- 赤木美香 さん (あかぎ・みか)
- 1965年生まれ。広告代理店勤務などを経て、2000年クラーク・フューチャー・コンサルタンツを設立。現在人材&サービスクオリティ開発コンサルタント、認定ホスピタリティ・コーディネーター。セミナー・プロデューサー、キャリアコンサルタントとして活躍中。
インタビュー
- −−この本で一番伝えたいことは何ですか?
- 赤木さん企業研修などをやっていつも感じるのが、自分なりの目標をもっていない人が多いということです。持つことの重要性に気づいていないというのでしょうか。この本の中で「自分の中に自分なりの目標、つまりビジョンをもつこと」と、「自分の仕事の出来不出来は他人ではなく、自分で決めるべき」、ということを伝えたいです。潜在能力も含めて、能力はあっても、それを会社では芽を出させることが出来ない人が多いんですよ。それはとてももったいないことだと思います。会社に入って褒められることがめったになく、「あれやれ、これやれ」と上司から要求され、達成できないと「なんでできないんだ」とけなされるだけの中でやる気をなくしてゆく。しかし自分は何のために仕事をしているのか、自分は何に役立とうとしているのか、などのビジョンを持ったとしたら、もちろん会社の役割責任は果たすけれども、自分の仕事がお客様に役に立つ、お客様に接しない業務の人であったら自分の仕事が社内の人に役に立つと考えるだけで、モチベーションは上がっていくのです。多くの人にビジョンを持つことで、自分の中でのモチベーションづくりをしてほしいと思います。
- −−能力を生かすことができる人とできない人の違いはビジョンを持っているかどうかということですね?

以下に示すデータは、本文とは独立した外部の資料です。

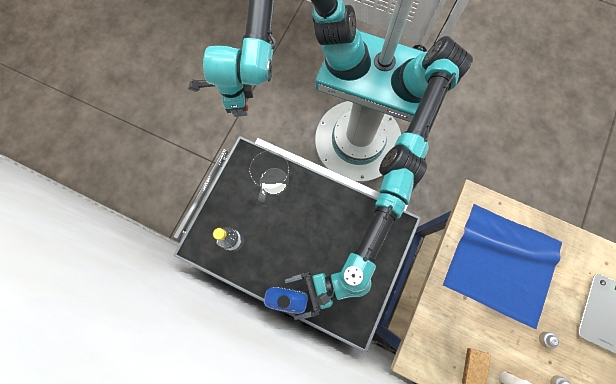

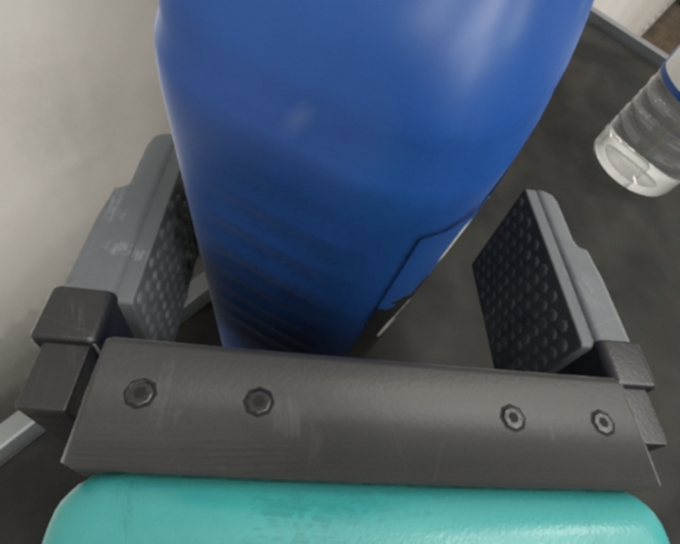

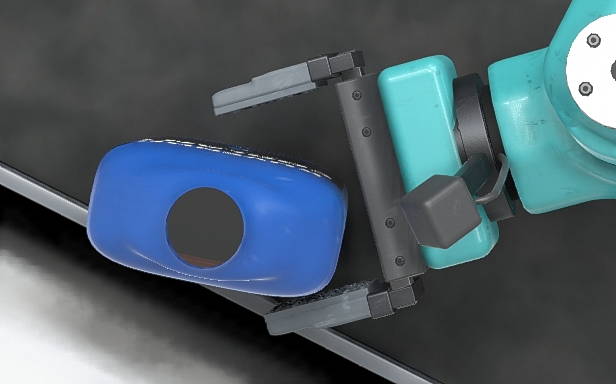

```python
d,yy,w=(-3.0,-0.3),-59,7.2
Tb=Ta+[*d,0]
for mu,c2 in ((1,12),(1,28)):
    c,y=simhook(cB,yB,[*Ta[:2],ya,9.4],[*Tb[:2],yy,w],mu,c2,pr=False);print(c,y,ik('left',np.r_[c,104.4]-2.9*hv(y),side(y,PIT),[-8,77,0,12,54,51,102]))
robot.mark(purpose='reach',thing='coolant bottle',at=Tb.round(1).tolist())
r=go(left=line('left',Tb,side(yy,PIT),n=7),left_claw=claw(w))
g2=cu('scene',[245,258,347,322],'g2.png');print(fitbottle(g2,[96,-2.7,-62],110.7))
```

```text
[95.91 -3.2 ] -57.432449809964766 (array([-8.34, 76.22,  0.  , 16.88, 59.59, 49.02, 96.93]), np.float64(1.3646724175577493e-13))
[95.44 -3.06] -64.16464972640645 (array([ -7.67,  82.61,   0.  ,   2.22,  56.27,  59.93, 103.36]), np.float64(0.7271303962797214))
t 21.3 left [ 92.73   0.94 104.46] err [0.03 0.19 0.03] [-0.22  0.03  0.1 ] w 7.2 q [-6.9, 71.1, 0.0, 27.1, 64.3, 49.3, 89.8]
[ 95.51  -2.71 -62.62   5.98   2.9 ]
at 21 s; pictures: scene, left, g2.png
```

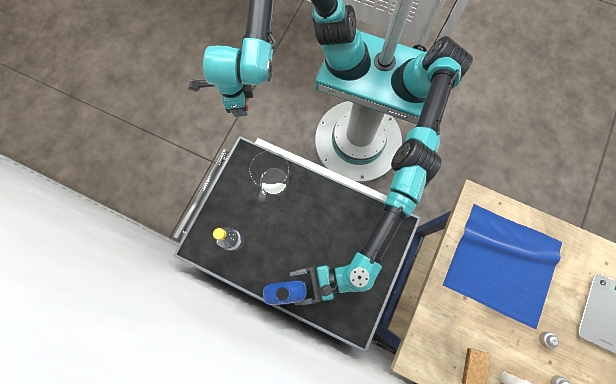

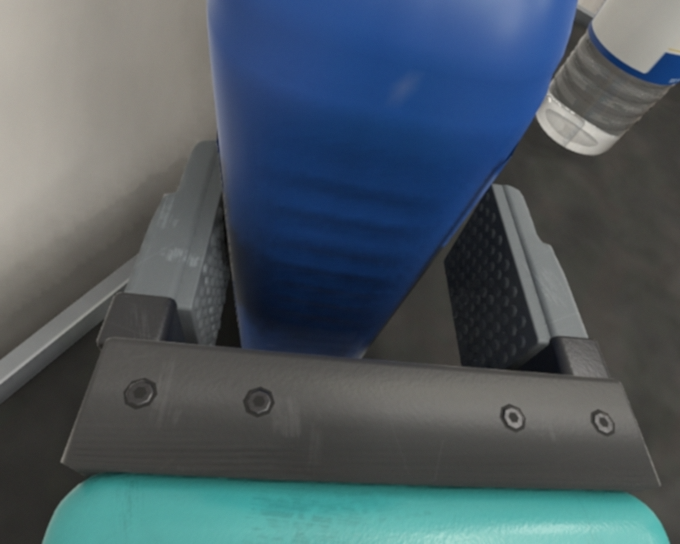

- 赤木さんビジョンを持つことも大事ですが、周りの環境も重要ですね。「君は何のためにこの仕事をしているのか」と仕事をする目的(ビジョン)を伝えてくれる上司がいるかどうかがポイントです。この本を書く時に、「(読者の)ターゲットを絞って下さい」と編集者に言われたんですが、実は若い方だけに限定したくありませんでした。それは上司と言う立場にいる人にも、「自分の仕事は何のためにやっているのか」を考えてほしかったからです。そういう(ことを考えている)上司の元で働く人はそんなにやる気を失っていないんですね。上司が変われば部下も変わります。ですから、迷っているすべての人を対象とさせていただきました。「ビジョン」という言葉を初めて聴くと、大変なことのように思われるかも知れませんが、目標、目的(ビジョン)が明確、期待されていることが明確、役割が明確であれば、誰でも自らモチベーションを上げることができるのです。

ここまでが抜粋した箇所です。